I brush a fingertip over his scrunched nose and marvel at the person we made.

He may have been an accident or unintentional, but he was never a mistake.

He’s perfect and so is his mother. I look over at her fast asleep with her red ponytail all messed up and her mouth slightly open as she breathes deeply.

I don’t know how I could have ever thought I didn’t want this.

I know I was afraid that I might be like my father.

That having a family meant losing myself and falling to the bottle like he did.

Now I know that was his choice, and mine will be different.

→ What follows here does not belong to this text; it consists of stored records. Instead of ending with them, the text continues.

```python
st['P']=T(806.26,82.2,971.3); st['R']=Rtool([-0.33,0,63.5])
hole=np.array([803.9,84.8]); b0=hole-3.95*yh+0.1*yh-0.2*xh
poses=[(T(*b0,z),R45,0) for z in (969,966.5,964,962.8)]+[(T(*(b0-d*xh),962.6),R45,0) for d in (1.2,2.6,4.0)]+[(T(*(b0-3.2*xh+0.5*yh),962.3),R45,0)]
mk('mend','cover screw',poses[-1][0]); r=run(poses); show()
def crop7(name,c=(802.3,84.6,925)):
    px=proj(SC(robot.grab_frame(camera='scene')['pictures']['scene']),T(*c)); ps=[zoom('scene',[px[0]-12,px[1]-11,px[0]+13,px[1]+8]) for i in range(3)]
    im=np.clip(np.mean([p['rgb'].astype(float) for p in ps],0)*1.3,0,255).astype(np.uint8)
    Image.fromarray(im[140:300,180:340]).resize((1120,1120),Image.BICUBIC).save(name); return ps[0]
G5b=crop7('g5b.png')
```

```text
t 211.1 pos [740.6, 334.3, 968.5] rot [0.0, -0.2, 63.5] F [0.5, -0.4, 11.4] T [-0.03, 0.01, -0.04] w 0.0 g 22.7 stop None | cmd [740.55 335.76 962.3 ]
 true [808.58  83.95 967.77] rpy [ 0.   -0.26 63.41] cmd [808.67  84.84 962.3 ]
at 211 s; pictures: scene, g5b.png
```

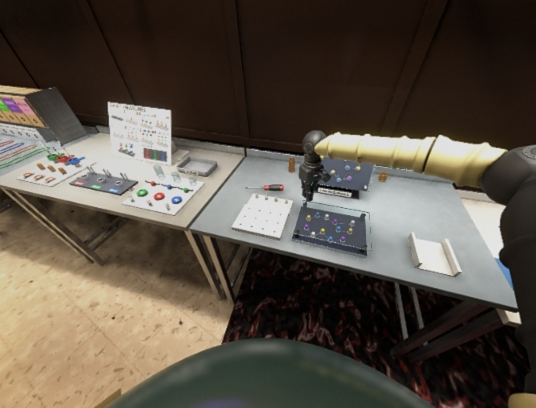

I choose to be better, to accept the love of the woman of my dreams and to give as much love as I possess to our son.

The anger and scars I have from my childhood will never truly disappear, but I can move on from the hatred and learn from his mistakes. I have no doubt there will be times I suck at being a dad, but I won’t blame our son for that, and I won’t let it dictate the future.

“I promise I’ll never blame you for my shortcomings.

You’re going to have so much love you won’t know what to do with it all,” I whisper down to my son in my arms. “Things are going to be different for you. We’re going to laugh and play and as soon as your mother is willing, we’ll give you a sibling to love and play with too. Maybe more than one.”

“I heard that,” Bambi mutters sleepily. I look up to find her eyes half open and watching us.

“Do you disagree?” I ask and she smirks.

“No. But I’m not sure how well we’ll all fit in our two-bedroom apartment.”

“We’ll fit, don’t worry about that.”

She giggles and then winces, rubbing low on her abdomen.

“Sore? Do you need a nurse?”

“No, I’m fine. I just can’t laugh yet. I think I just peed myself. At least I hope that was pee.”

I stare wide eyed at her, mentally flipping through all the books I read about childbirth and the possible aftereffects. Bambi reaches out and pats my arm not holding Noah.

“It’s fine relax, I was joking. Nothing is wrong. The doctor and nurses said everything went as it should.”

I exhale a deep breath, relieved to know nothing went wrong with her health during labor.

“That’s not a very funny joke,” I chide, but only half-heartedly.

“I thought it was pretty funny,” she mutters. I scowl. “How is he? Still sleeping?”

“Like a log. Hopefully that’s a good omen for the future. All the books said to be prepared for many sleepless nights in the beginning. Maybe we got lucky.”

Bambi pushes herself higher up on the inclined bed and as soon as she’s settled, I reach over and place a kiss to her cheek. Her hair sticks up in every direction and she’s still a little sticky with sweat, but she’s perfectly beautiful to me.

“I think we’re lucky,” she says with a soft smile.

“I think so too.”

I know we’re not talking about Noah’s sleep schedule anymore.

I’ve felt lucky since that first night on my boat when she had more courage than me to kiss me first. If it weren’t for that night, my life would be on a completely different path right now, the wrong path.

I internally shudder considering I could have lived a life without ever truly loving.

A life without Bambi or Noah. A half-life always missing the most important piece.

“Get some more sleep, love. I’m not going anywhere. I’ll watch over you both.”

She nods, already slipping back into sleep. I tuck the blanket up around her neck and press another kiss to her forehead, Noah still fast asleep in my arms. My perfect little family.